Les Instituts de recherche en santé du Canada (
IRSC) ont dévoilé le 9 mars les noms de 18 journalistes canadiens qui couvrent le secteur de la santé et qui se partagent 300 000 $ de bourses offerts par l’organisme.
Pour le Dr Ian Graham, vice-président à l'application des connaissances aux IRSC :
Les communications de ce genre sont essentielles pour transmettre les résultats de la recherche en santé aux Canadiens et approfondir le dialogue entre les chercheurs, les praticiens et les patients. (
Communiqué)
Soulignons que les bourses en journalisme des IRSC visent à satisfaire la demande pour une plus grande couverture médiatique de qualité des questions liées à la recherche en santé et à augmenter le nombre de journalistes spécialisés qui s'intéressent à ces questions.
Disons-le, les journalistes qui couvrent le secteur de la santé font, dans l’ensemble, un bon travail.
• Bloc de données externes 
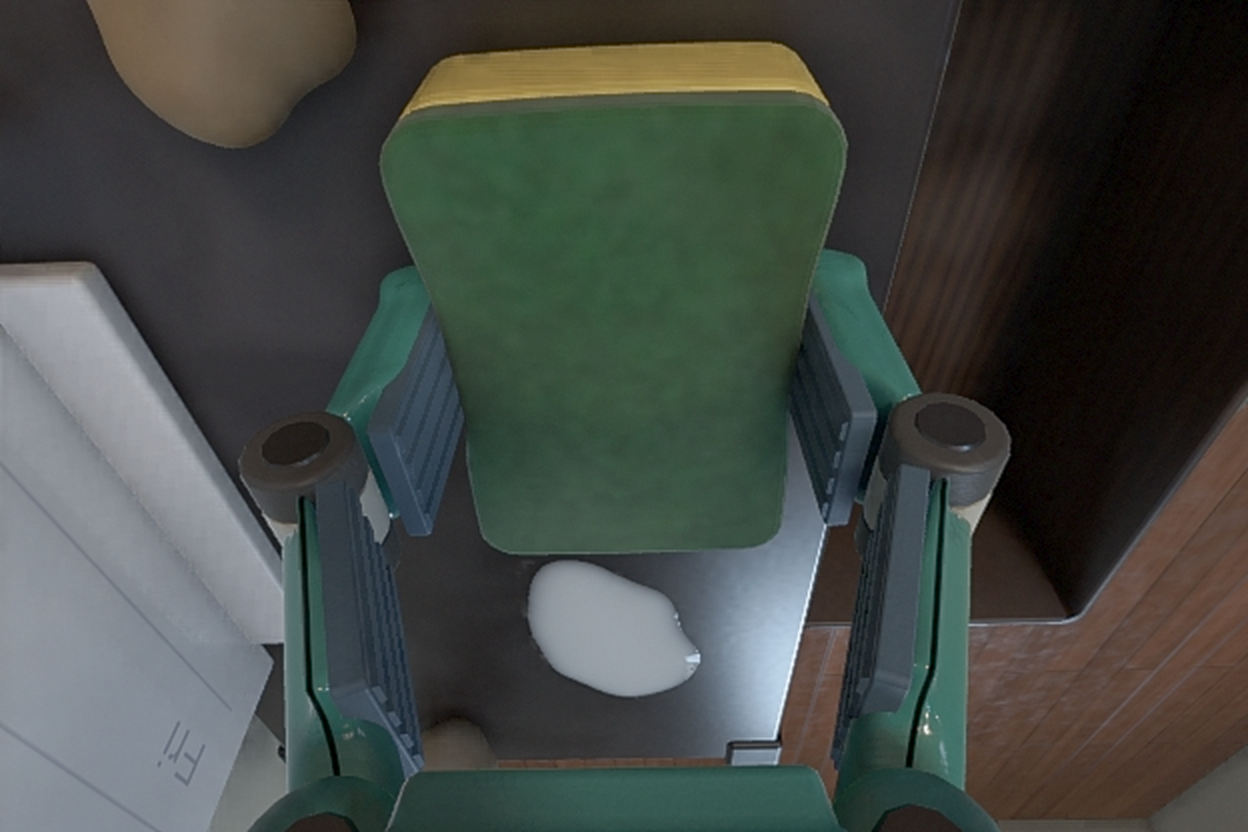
Ils doivent expliquer des enjeux souvent complexes, dans un langage accessible, alors que la couverture médiatique du secteur est plus souvent
marquée par les crises et les pénuries de ressources. D'autant plus que la crise que traversent les médias a un impact marqué sur l’offre médiatique, sinon sur la qualité de la couverture du secteur.
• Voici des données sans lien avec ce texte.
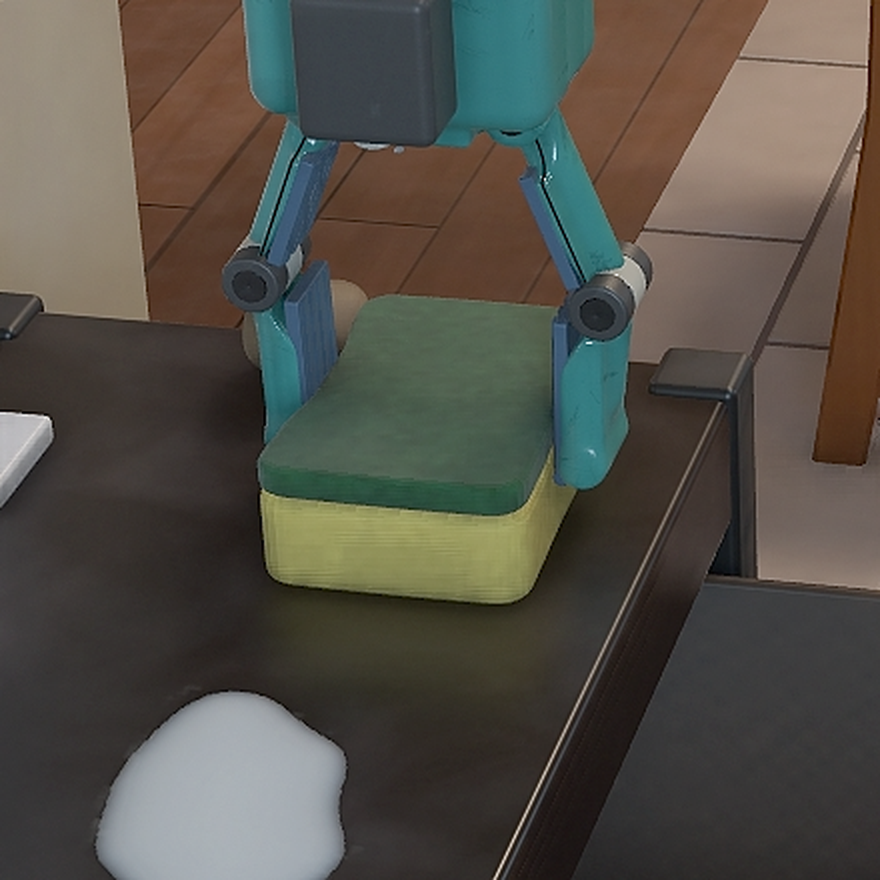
Dans ce contexte, imaginez maintenant la difficulté pour un centre de recherche, un chercheur, de générer une couverture médiatique sur des questions liées à la recherche en santé. Un impératif qui est également
économique, car de plus en plus d’organismes subventionnaires intègrent la communication à la population parmi les critères pour obtenir un financement à la recherche. Une communication qui passe nécessairement par les médias de masse, mais pas exclusivement par eux. Des plateformes de communication comme les blogues peuvent contribuer à rendre la science plus accessible.
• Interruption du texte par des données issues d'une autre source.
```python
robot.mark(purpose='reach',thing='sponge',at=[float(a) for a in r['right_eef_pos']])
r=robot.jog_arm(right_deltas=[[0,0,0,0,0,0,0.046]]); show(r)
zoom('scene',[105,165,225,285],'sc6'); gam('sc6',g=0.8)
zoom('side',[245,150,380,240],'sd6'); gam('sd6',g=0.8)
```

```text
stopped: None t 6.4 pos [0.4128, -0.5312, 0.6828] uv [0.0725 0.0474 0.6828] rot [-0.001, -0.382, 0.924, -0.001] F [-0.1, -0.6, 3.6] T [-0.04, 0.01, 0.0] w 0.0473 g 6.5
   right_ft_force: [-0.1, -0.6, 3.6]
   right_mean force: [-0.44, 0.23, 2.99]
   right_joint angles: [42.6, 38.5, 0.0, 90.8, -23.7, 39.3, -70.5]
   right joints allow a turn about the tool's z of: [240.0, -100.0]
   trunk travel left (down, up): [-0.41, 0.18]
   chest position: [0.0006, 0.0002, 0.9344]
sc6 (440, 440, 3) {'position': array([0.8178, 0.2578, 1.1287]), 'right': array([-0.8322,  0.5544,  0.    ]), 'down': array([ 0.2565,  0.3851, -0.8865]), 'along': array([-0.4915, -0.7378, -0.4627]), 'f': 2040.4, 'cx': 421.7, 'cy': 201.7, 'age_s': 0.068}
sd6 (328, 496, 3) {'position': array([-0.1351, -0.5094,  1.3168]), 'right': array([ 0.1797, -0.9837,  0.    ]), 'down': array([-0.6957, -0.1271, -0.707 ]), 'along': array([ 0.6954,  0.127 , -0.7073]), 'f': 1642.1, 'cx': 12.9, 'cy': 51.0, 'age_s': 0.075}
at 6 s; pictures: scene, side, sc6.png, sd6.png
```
Mais encore faut-il que les chercheurs apprennent à vulgariser davantage les résultats de leur recherche. Donc, si je travaille pour une association en prévention du suicide par exemple, et qu’un journaliste me contacte pour des commentaires concernant une recherche en lien avec le suicide et sa prévention, je devrais être capable de traduire l’impact des résultats de sa recherche sur mon secteur d’activité dans des termes simples. Tout cela avant l'heure de tombée. Si je suis dans l’incapacité de le faire, le centre de recherche devrait me fournir les outils nécessaires, car à titre de partie prenante (i.e. Stakeholder), j’ai la capacité d’agir comme un multiplicateur et contribuer à générer une couverture médiatique.